The second metric is Total Cost of work and return on work: to reflect the changing nature of work, organisations should seek to place their “plurality of means” for getting work done on a level playing field. This means capturing the cost and productivity of all types of talent (e.g. employees, gig, outsourced) and automation on a like-for-like basis through such measures as the Total Cost of Work) and the Return on Work.

Ravin said the third metric is the Total Workforce Value: He added that it is essential that the workforce be viewed as an asset rather than as an expense or liability, “with investments in the workforce such as learning and development being captured and reflected in the overall change in workforce value. There is a relevant precedent for this view when we consider how we account for natural resources. The total workforce value metric should reflect the market price of all human talent (employees and non-employees) engaged in the business, adjusted for investments in the workforce, such as talent acquisition and development, or changes in workforce engagement or impairment of skills.”

CHRO engagement
Ravin’s presentation sparked a debate among the CHROs with many agreeing that measuring HR and its impact on an organisation is critical.

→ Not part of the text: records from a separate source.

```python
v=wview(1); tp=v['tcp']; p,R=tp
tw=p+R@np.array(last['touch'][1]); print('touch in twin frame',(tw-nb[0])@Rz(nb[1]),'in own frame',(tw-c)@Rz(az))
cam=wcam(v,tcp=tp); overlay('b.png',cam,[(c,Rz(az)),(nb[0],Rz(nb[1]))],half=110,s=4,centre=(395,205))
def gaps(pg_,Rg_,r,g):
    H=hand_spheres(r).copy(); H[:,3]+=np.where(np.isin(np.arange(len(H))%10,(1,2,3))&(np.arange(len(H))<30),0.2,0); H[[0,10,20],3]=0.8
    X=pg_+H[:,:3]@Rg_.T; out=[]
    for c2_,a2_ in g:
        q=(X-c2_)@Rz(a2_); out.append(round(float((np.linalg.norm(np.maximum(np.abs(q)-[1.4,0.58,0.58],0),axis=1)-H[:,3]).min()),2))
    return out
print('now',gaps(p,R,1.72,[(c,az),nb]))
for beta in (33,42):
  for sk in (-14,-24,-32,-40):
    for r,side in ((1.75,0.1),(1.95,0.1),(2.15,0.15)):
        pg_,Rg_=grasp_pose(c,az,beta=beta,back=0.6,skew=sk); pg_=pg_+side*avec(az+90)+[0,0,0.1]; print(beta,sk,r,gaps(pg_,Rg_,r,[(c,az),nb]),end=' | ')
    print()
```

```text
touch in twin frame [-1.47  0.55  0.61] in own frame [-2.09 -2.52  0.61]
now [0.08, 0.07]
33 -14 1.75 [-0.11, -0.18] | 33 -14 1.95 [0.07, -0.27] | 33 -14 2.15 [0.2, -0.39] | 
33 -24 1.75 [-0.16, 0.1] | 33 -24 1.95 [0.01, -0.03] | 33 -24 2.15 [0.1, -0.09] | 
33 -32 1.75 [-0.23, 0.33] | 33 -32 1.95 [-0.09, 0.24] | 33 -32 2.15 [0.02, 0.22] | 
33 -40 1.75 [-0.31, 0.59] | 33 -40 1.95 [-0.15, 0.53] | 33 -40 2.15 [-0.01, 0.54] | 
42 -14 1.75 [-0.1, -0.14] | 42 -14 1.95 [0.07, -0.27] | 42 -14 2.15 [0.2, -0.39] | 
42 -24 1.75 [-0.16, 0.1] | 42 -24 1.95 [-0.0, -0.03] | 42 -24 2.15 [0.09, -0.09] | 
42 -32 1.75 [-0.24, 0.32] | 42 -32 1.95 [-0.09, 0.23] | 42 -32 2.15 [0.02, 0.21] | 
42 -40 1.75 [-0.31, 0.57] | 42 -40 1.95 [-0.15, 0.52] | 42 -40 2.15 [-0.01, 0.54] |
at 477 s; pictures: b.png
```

JSE’s HR director Donald Khumalo said the conversation has changed his mindset, “What Ravi shared this evening got me thinking differently and I have been sitting as a quiet student, taking copious notes on how we should be transitioning ourselves from our current approach of human capital metrics reporting to a level of a deeper meaningful engagement around data.”

SNG Grant Thornton’s people and culture leader, Neridha Moodley agreed with Ravi that HR metrics are no longer nice-to-haves but are a must for any HR team that wants to succeed, “We are reaching a stage where if we don’t start looking at these sort of metrics as professional services firms in South Africa, we are doing ourselves a big disservice."

She added that for a long time in her organisation, leaders have been asking what the metrics that they should be looking at from the HR perspective are, “And I am very keen on learning more and taking back to the organisation those that Ravi has shared with us because I believe that they will help us in understanding areas that need to be looked at in terms of competency for the future.”

Jason Bonehill, Group’s HC Projects Manager at Barloworld, said as much as HR metrics are gaining exposure in other countries, “I have attended a number of conferences where we talk about changes in terms of human capital and how we need to measure and get more comfortable in quantifying things but practically that is not my experience from an industry point of view. We have a lot of these conversations but I am yet to see those transitions happen in organisations where human capital becomes more comfortable with the use of data and puts in place quantifiable metrics to track whether we are winning or losing.”

Independent HR consultant Dolores Mashishi said she has been in remuneration committees most of her life and they have never been able to find a people metric that aligns very closely to the financial metrics, “Financial metrics are quantifiable and there are numbers that the board can see, be it Ebidta, Roic, and other metrics. We cannot use financial metrics when referring to people data around things like culture, engagement processes, and motivation.”

The CHROs in attendance debated these points enthusiastically, highlighting that this is an extremely relevant topic to their profession, but that a lot of thought still has to go into exactly how to apply these ideas. It was clear that they were going to be thinking about the topic – and perhaps even applying some of the metrics – in the coming months.